Mike Zamansky has popped in with another Learning Elisp video before he departs on his vacation. He didn’t want to start the next project and leave it hanging while he was away so this video covers some preliminaries. In particular, he covers some Elisp builtin data structures. That includes lists, pairs, vectors, hash tables, and association lists.
Vectors and hash tables have direct analogs in other languages and are probably familiar to all Irreal readers. Lists are simply linked lists and although they don’t have a builtin analog in most other languages, the idea is a common and familiar.

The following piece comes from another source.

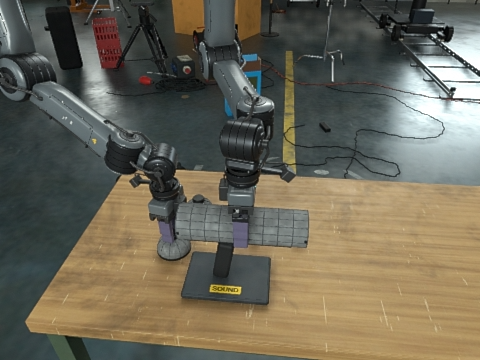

Zamansky explains how lists and pairs (single, unlinked cons cells) are implemented and then goes on to discuss the data structure that he’s planning to use in the next project: association lists. They’re sort of an intermediate structure, a bit like hash tables but lighter weight and not as fast. They’re the ideal key/value lookup method for small tables. It’s \(O(n)\) instead of the \(O(1)\) that hash tables provide but it’s perfect for relatively small lookup tables.
The next project is going to be about inserting emoji into a buffer and Zamansky is planning on using an association list to map the emoji name to the actual symbol. We’ll have to wait until Zamansky gets back from Europe for that but we can consider this video a teaser.
The video is 16 minutes, 16 seconds long so plan accordingly.